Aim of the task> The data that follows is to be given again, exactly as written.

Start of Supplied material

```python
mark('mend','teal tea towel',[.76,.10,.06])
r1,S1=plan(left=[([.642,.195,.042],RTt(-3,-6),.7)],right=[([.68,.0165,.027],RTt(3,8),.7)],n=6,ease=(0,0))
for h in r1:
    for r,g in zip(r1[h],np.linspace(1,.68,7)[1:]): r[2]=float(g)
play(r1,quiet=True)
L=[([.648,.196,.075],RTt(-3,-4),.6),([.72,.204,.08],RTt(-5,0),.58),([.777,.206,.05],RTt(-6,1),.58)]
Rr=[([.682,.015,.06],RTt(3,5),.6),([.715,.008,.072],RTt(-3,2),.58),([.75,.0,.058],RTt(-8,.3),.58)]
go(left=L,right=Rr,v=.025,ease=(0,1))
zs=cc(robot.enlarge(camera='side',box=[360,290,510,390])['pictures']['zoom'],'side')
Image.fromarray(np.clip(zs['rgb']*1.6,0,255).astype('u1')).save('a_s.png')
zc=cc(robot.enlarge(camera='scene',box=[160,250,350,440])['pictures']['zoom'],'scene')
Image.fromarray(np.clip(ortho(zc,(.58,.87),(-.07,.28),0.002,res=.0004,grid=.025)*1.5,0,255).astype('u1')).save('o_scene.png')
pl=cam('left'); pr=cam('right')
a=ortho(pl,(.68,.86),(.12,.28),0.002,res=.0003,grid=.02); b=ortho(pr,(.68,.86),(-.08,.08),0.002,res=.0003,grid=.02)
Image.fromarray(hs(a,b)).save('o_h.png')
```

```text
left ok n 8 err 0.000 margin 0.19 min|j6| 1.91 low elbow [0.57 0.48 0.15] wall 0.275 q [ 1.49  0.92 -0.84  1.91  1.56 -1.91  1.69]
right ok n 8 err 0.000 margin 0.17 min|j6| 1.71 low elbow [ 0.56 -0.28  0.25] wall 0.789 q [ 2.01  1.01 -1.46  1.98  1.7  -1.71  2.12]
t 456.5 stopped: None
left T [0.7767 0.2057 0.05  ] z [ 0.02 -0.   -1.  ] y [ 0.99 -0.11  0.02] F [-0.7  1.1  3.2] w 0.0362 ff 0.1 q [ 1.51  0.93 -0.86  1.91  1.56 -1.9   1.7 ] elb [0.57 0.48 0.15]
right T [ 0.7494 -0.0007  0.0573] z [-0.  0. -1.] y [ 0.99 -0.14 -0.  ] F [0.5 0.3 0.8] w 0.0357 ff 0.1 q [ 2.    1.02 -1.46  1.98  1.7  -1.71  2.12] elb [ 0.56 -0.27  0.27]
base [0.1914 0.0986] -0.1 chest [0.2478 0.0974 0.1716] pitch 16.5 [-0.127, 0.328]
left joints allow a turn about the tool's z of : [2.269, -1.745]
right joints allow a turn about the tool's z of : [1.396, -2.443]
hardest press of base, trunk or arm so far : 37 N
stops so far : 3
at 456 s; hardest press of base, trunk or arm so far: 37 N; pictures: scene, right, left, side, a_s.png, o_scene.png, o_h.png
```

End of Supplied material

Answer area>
```python
mark('mend','teal tea towel',[.76,.10,.06])
r1,S1=plan(left=[([.642,.195,.042],RTt(-3,-6),.7)],right=[([.68,.0165,.027],RTt(3,8),.7)],n=6,ease=(0,0))
for h in r1:
    for r,g in zip(r1[h],np.linspace(1,.68,7)[1:]): r[2]=float(g)
play(r1,quiet=True)
L=[([.648,.196,.075],RTt(-3,-4),.6),([.72,.204,.08],RTt(-5,0),.58),([.777,.206,.05],RTt(-6,1),.58)]
Rr=[([.682,.015,.06],RTt(3,5),.6),([.715,.008,.072],RTt(-3,2),.58),([.75,.0,.058],RTt(-8,.3),.58)]
go(left=L,right=Rr,v=.025,ease=(0,1))
zs=cc(robot.enlarge(camera='side',box=[360,290,510,390])['pictures']['zoom'],'side')
Image.fromarray(np.clip(zs['rgb']*1.6,0,255).astype('u1')).save('a_s.png')
zc=cc(robot.enlarge(camera='scene',box=[160,250,350,440])['pictures']['zoom'],'scene')
Image.fromarray(np.clip(ortho(zc,(.58,.87),(-.07,.28),0.002,res=.0004,grid=.025)*1.5,0,255).astype('u1')).save('o_scene.png')
pl=cam('left'); pr=cam('right')
a=ortho(pl,(.68,.86),(.12,.28),0.002,res=.0003,grid=.02); b=ortho(pr,(.68,.86),(-.08,.08),0.002,res=.0003,grid=.02)
Image.fromarray(hs(a,b)).save('o_h.png')
```

```text
left ok n 8 err 0.000 margin 0.19 min|j6| 1.91 low elbow [0.57 0.48 0.15] wall 0.275 q [ 1.49  0.92 -0.84  1.91  1.56 -1.91  1.69]
right ok n 8 err 0.000 margin 0.17 min|j6| 1.71 low elbow [ 0.56 -0.28  0.25] wall 0.789 q [ 2.01  1.01 -1.46  1.98  1.7  -1.71  2.12]
t 456.5 stopped: None
left T [0.7767 0.2057 0.05  ] z [ 0.02 -0.   -1.  ] y [ 0.99 -0.11  0.02] F [-0.7  1.1  3.2] w 0.0362 ff 0.1 q [ 1.51  0.93 -0.86  1.91  1.56 -1.9   1.7 ] elb [0.57 0.48 0.15]
right T [ 0.7494 -0.0007  0.0573] z [-0.  0. -1.] y [ 0.99 -0.14 -0.  ] F [0.5 0.3 0.8] w 0.0357 ff 0.1 q [ 2.    1.02 -1.46  1.98  1.7  -1.71  2.12] elb [ 0.56 -0.27  0.27]
base [0.1914 0.0986] -0.1 chest [0.2478 0.0974 0.1716] pitch 16.5 [-0.127, 0.328]
left joints allow a turn about the tool's z of : [2.269, -1.745]
right joints allow a turn about the tool's z of : [1.396, -2.443]
hardest press of base, trunk or arm so far : 37 N
stops so far : 3
at 456 s; hardest press of base, trunk or arm so far: 37 N; pictures: scene, right, left, side, a_s.png, o_scene.png, o_h.png
```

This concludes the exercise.